Frias de Oliveira lutou na Revolução Constitucionalista de 1932, que tentou dar um golpe de Estado contra Getúlio Vargas. Coerente com seu apreço pelo militarismo e pela derrubada de governos dos quais não gostava, apoiou o golpe militar de 1964.
Naquele período, a Folha de São Paulo serviu de voz e pernas para os ditadores que se sucederiam no poder ao exaltá-los e ao transportar para eles seus presos políticos até os centros de tortura do regime.
No dia 21 de setembro de 1971, a Ação Libertadora Nacional (ALN) incendiou camionetes da Folha que eram utilizadas para entregar jornais. Os responsáveis acusavam o dono do jornal de emprestar os veículos para transporte de presos políticos. Frias de Oliveira respondeu ao atentado publicando um editorial na primeira página no dia seguinte, sob o título “Banditismo”.
Eis um trecho do texto:
“Os ataques do terrorismo não alterarão a nossa linha de conduta. Como o pior cego é o que não quer ver, o pior do terrorismo é não compreender que no Brasil não há lugar para ele. Nunca houve. E de maneira especial não há hoje, quando um governo sério, responsável, respeitável e com indiscutível apoio popular está levando o Brasil pelos seguros caminhos do desenvolvimento com justiça social-realidade que nenhum brasileiro lúcido pode negar, e que o mundo todo reconhece e proclama. […] Um país, enfim, de onde a subversão -que se alimenta do ódio e cultiva a violência – está sendo definitivamente erradicada, com o decidido apoio do povo e da imprensa, que reflete os sentimentos deste. Essa mesma imprensa que os remanescentes do terror querem golpear.”
O editorial “Banditismo” foi publicado em 22 de setembro de 1971. Foi escrito por Octavio Frias de Oliveira, fundador da Folha de São Paulo.
O presidente da República de então era Emílio Garrastazu Médici. Nomeado presidente pelos militares, comandou o período mais duro da ditadura militar. Foi a época do auge das prisões, torturas e assassinatos de militantes políticos de esquerda pelo regime.
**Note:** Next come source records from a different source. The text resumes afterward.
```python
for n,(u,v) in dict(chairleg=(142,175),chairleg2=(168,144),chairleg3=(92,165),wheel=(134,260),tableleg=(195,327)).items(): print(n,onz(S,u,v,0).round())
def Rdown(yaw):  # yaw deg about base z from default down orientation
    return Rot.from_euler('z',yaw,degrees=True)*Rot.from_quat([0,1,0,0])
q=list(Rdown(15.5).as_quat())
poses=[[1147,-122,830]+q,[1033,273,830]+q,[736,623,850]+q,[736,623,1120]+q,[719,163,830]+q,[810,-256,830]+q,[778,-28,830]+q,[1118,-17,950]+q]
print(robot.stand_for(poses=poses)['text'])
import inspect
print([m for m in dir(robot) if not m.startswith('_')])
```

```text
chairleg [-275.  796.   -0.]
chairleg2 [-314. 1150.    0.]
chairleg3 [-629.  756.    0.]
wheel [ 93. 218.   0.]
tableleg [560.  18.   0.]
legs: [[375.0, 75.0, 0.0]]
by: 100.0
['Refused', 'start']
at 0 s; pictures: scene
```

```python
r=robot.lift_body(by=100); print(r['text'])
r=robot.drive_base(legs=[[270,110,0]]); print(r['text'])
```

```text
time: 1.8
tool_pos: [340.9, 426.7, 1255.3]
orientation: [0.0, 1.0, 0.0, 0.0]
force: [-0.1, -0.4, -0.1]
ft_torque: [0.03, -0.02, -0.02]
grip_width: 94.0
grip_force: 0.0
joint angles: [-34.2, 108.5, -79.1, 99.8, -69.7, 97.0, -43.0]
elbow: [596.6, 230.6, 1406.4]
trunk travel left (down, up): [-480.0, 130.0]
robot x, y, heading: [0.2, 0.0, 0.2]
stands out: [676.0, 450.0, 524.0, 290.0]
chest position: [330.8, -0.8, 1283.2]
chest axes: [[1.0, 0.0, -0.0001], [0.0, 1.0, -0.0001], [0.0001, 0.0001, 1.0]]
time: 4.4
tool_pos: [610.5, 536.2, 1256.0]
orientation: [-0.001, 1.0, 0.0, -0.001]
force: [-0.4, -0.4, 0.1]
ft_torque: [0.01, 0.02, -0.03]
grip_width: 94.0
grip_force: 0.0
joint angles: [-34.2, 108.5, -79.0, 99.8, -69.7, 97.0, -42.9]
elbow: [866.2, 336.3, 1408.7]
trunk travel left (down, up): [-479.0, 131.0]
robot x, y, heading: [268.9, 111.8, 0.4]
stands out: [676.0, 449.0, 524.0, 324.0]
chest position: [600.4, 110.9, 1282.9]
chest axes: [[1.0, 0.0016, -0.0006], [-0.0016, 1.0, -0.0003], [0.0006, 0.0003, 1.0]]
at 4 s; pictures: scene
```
Apesar dos elogios de Frias de Oliveira à ditadura, segundo a Fundação Getúlio Vargas foi no governo Médici que a miséria e a concentração de renda ganharam impulso. O Brasil teve o 9º Produto Nacional Bruto do mundo no período, mas em desnutrição perdia apenas para Índia, Indonésia, Bangladesh, Paquistão e Filipinas.
O jornal que escreveu esse “editorial” infame pedindo a cassação de 54 milhões de votos com base em manifestações de rua e na índole golpista da imprensa e da oposição se coaduna à perfeição com a natureza do homem que fundou essa pocilga que alguns chamam de “jornal”.